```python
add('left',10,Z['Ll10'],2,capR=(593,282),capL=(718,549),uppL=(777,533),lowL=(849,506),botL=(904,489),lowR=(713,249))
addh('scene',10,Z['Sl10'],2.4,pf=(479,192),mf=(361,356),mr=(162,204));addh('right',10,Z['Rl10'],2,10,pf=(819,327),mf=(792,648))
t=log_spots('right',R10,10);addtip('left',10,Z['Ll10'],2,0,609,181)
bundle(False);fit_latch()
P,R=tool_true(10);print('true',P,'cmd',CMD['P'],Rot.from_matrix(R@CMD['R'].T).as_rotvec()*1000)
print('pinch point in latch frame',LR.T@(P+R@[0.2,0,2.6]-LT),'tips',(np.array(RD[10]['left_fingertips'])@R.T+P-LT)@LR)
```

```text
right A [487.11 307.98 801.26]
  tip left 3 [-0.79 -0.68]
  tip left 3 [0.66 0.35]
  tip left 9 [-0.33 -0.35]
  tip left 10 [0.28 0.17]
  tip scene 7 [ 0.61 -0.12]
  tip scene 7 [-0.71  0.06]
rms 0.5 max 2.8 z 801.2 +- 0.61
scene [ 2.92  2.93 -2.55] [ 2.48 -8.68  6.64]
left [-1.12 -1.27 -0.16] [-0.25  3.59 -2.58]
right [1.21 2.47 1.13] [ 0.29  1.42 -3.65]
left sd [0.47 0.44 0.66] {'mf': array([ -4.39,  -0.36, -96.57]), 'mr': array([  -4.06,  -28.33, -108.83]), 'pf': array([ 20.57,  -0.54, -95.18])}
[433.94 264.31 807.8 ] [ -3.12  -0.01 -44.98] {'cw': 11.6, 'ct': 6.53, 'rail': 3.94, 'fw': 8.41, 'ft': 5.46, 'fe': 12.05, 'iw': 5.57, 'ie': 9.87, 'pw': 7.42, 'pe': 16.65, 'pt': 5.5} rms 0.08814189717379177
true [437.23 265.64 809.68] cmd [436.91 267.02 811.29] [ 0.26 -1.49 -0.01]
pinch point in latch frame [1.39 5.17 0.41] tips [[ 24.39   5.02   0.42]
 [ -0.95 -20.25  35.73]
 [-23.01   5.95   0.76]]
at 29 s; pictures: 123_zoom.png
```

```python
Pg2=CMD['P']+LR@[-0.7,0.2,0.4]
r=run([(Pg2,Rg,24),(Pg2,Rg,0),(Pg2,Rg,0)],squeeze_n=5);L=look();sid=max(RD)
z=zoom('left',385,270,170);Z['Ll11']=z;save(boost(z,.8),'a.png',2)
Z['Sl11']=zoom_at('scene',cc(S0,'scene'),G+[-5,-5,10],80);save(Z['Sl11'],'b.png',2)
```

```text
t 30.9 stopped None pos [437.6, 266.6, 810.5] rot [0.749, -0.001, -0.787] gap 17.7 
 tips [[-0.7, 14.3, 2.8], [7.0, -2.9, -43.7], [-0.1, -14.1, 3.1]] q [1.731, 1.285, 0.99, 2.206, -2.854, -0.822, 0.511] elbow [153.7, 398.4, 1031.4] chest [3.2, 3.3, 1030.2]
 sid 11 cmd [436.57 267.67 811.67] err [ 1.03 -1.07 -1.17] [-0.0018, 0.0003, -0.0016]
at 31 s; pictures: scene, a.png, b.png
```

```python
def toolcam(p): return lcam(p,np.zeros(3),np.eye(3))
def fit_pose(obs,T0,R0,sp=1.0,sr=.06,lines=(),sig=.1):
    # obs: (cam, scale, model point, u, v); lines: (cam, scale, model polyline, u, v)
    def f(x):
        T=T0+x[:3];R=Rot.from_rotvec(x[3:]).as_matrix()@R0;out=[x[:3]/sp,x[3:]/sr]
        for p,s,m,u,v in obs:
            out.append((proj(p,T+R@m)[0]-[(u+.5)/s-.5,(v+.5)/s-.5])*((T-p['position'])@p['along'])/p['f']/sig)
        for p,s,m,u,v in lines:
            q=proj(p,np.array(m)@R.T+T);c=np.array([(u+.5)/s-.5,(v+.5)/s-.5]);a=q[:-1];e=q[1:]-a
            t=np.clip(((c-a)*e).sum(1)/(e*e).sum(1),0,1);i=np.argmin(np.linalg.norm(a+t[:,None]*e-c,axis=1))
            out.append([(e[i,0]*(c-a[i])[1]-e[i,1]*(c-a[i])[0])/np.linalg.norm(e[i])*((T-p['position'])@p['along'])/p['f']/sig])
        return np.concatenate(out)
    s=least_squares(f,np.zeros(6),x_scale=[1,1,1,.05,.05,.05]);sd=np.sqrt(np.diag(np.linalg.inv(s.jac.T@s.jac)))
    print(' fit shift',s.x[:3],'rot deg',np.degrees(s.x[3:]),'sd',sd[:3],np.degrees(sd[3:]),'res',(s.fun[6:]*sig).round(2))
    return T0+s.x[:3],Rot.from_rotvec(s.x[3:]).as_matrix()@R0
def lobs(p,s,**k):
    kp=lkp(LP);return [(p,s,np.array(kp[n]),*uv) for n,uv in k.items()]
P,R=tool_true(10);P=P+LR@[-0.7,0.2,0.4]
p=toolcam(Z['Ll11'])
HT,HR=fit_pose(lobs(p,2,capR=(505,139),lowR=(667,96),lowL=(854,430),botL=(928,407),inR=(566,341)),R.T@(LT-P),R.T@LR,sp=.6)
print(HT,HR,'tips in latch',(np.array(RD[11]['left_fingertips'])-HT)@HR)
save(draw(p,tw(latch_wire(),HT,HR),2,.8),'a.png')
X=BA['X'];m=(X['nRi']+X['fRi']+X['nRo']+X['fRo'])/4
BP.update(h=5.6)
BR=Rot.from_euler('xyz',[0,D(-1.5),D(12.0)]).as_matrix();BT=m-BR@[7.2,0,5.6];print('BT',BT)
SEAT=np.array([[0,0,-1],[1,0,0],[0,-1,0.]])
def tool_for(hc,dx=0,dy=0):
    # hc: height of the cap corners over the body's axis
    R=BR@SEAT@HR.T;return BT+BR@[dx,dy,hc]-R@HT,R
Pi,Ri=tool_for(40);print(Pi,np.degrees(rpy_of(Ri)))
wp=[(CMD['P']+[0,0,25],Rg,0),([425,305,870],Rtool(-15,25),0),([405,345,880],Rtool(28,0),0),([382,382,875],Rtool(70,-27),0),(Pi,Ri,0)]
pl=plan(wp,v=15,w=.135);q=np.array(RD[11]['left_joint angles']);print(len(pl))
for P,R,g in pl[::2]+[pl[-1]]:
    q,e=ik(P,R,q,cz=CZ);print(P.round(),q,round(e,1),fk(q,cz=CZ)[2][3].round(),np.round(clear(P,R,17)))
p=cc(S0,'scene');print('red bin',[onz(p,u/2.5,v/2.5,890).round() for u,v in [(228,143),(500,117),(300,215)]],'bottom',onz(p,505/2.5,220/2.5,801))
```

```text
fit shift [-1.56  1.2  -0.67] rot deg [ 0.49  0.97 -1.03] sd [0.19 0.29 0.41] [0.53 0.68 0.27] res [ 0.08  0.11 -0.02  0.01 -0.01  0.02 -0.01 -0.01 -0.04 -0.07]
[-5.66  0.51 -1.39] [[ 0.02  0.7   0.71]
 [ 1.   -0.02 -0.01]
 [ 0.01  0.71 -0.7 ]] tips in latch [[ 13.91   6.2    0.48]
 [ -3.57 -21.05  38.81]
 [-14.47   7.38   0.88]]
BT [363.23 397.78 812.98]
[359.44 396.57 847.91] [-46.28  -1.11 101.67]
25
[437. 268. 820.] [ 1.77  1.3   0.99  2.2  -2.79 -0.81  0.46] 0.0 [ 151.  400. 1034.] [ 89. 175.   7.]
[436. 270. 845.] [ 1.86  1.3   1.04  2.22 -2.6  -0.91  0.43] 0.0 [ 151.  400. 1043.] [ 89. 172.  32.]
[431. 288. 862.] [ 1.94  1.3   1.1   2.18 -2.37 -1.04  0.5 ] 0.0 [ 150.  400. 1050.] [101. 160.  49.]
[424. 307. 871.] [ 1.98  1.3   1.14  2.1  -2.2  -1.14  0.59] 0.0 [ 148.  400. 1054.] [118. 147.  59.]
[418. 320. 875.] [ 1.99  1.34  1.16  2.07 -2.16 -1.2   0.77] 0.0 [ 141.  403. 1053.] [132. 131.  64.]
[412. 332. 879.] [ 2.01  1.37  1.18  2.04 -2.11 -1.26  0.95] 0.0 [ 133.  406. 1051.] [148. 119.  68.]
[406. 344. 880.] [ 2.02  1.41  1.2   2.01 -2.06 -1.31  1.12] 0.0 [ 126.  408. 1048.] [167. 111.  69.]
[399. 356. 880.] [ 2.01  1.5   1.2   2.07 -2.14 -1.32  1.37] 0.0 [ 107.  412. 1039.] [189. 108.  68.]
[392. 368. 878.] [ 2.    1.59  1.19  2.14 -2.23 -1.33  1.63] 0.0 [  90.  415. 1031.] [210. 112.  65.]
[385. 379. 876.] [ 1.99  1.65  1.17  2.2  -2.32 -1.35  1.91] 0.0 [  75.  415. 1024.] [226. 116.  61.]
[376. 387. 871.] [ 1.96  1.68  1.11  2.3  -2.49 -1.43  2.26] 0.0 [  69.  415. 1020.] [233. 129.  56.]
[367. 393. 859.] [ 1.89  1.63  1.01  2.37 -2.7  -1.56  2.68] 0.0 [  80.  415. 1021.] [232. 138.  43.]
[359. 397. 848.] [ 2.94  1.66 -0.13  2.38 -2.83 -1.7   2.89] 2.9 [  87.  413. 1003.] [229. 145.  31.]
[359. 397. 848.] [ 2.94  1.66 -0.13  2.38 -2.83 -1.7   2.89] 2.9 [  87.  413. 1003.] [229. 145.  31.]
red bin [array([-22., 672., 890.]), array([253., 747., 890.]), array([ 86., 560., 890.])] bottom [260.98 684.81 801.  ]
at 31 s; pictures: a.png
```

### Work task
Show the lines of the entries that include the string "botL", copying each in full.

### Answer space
add('left',10,Z['Ll10'],2,capR=(593,282),capL=(718,549),uppL=(777,533),lowL=(849,506),botL=(904,489),lowR=(713,249))
HT,HR=fit_pose(lobs(p,2,capR=(505,139),lowR=(667,96),lowL=(854,430),botL=(928,407),inR=(566,341)),R.T@(LT-P),R.T@LR,sp=.6)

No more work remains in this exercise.